Of course, the “best practices” of a DevOps culture also apply here, right up to Release on Demand, so that the individual ARTs and teams can also use the implemented functionalities in their independently defined release cycles.
Approch No 3: Microservice Architecture
This approach was discarded very quickly. Not because it wasn’t good or useful, but it was practically impossible to do in this setup. Nevertheless, I would like to briefly mention this approach as a viable alternative, even though we unfortunately could not gain any practical experience with it.
According to this approach, there is no uniform API, but each ART develops its own interface into the core banking system.
It goes without saying that the same quality standards apply here as well, right up to developer licensing, an architecture sovereignty with respective reviews and tests (especially for write access). At the heart of this approach is the fact that there will be redundancies, because all functions will be set up individually for these ARTs. This also includes custom data storage, which is why this approach is also called the microservice architecture approach.
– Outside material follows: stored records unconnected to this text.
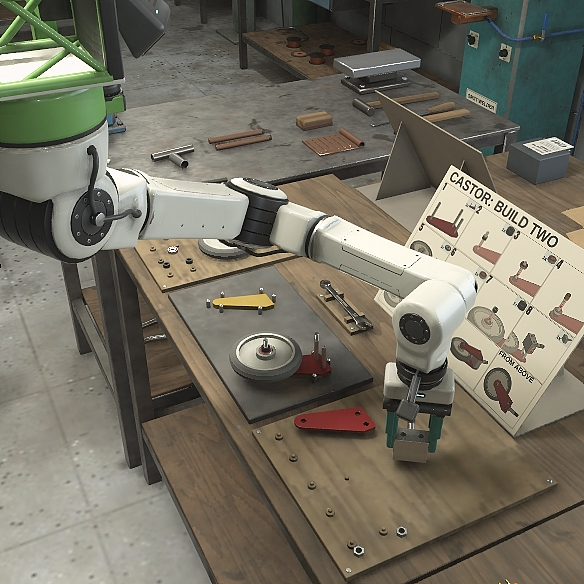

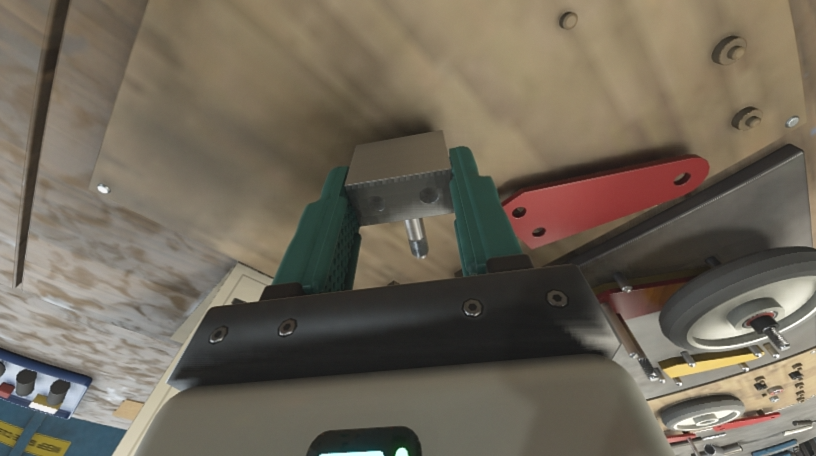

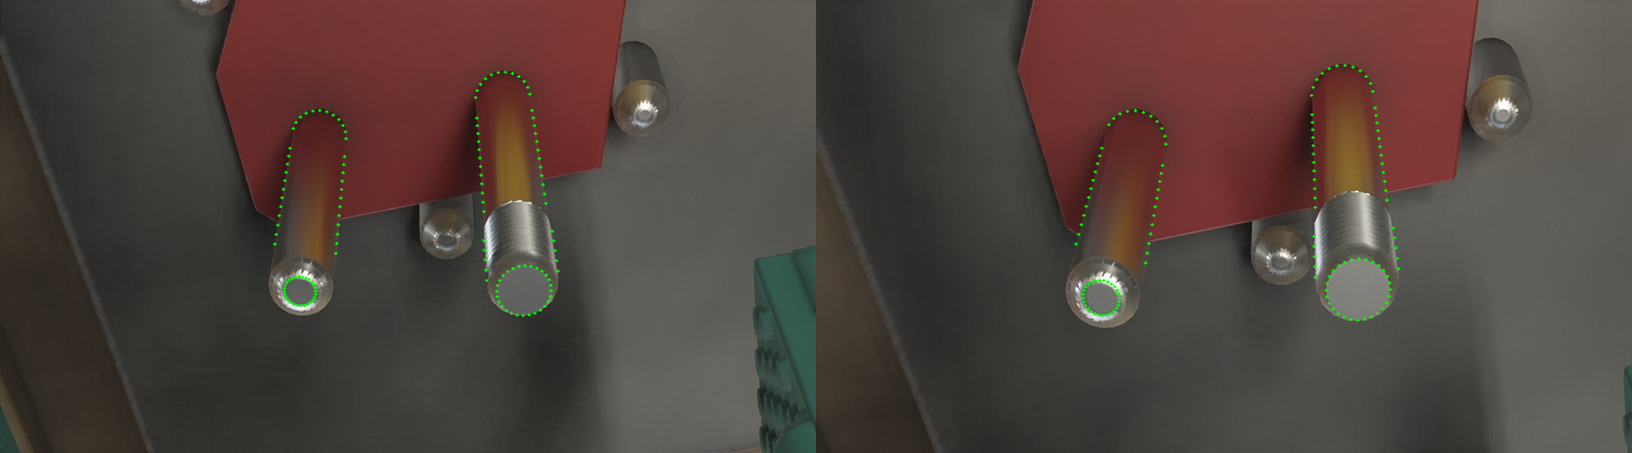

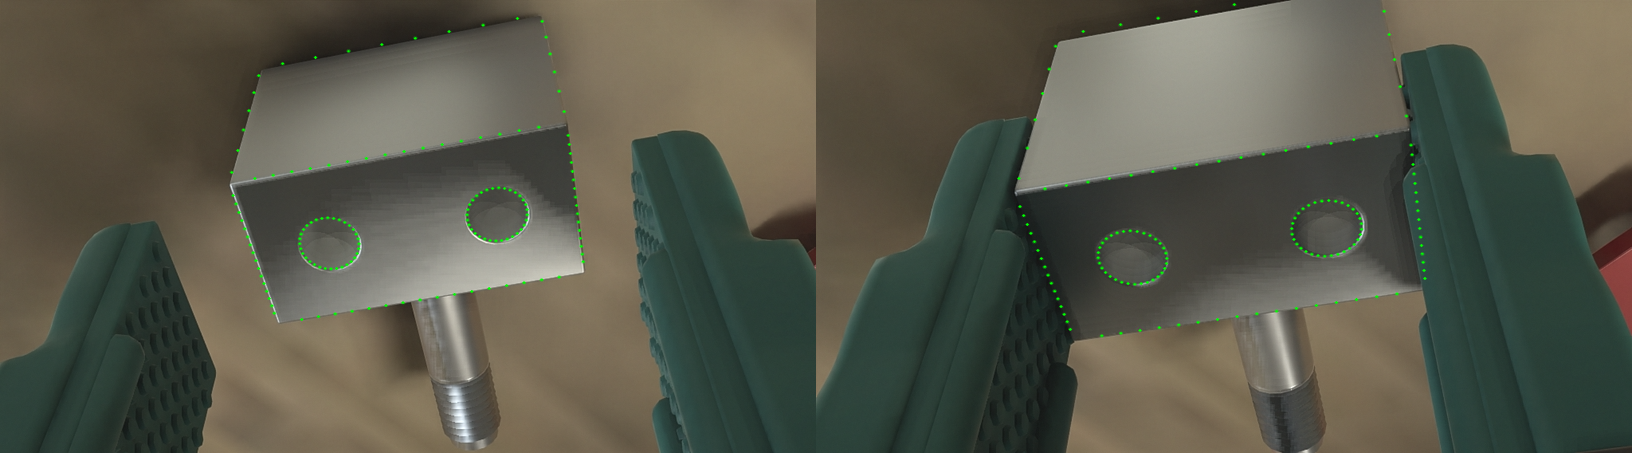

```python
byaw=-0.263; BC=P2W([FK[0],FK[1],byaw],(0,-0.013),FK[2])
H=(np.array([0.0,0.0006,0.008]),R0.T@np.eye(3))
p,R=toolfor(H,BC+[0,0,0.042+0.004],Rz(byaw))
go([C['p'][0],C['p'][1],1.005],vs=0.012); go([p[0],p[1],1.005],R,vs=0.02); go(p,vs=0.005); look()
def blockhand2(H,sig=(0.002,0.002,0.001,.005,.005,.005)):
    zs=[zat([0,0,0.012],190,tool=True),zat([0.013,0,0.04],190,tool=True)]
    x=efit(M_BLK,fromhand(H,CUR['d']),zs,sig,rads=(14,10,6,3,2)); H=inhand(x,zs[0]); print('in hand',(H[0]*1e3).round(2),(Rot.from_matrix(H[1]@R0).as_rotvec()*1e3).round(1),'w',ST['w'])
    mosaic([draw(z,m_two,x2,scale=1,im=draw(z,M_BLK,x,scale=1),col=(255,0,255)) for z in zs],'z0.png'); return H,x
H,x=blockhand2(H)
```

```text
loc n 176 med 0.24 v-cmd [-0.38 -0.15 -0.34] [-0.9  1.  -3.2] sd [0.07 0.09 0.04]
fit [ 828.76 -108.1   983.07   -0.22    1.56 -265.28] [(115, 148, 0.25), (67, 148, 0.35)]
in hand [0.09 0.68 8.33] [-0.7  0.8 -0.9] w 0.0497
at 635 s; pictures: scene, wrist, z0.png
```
Regardless of whether the ART’s real microservices are created in the individual front-end or only an ART-specific API, the ART would be responsible. This would allow each ART to implement its own architecture, which would further enhance the self-organisation of the ART. The effort required is, however, considerable.
Conclusion
All three approaches have their place in organizations. It is not possible to say per se which approach should be used. We opted for the second approach at the bank and made great progress with it, particularly in terms of better scalability for the individual ART. I would have liked to try the third approach as well, because there is a lot to be said for it. You should definitely keep an eye on it and perhaps work it out in more detail than I can do here in this article.
However, the most important aspect was the realization that this question should by no means be answered only from a technical point of view. The answer should always be in the context of the goals of agile transformation.
One should really take the trouble to find an approach that does justice to all goals. At the very least, all perspectives should be examined equally.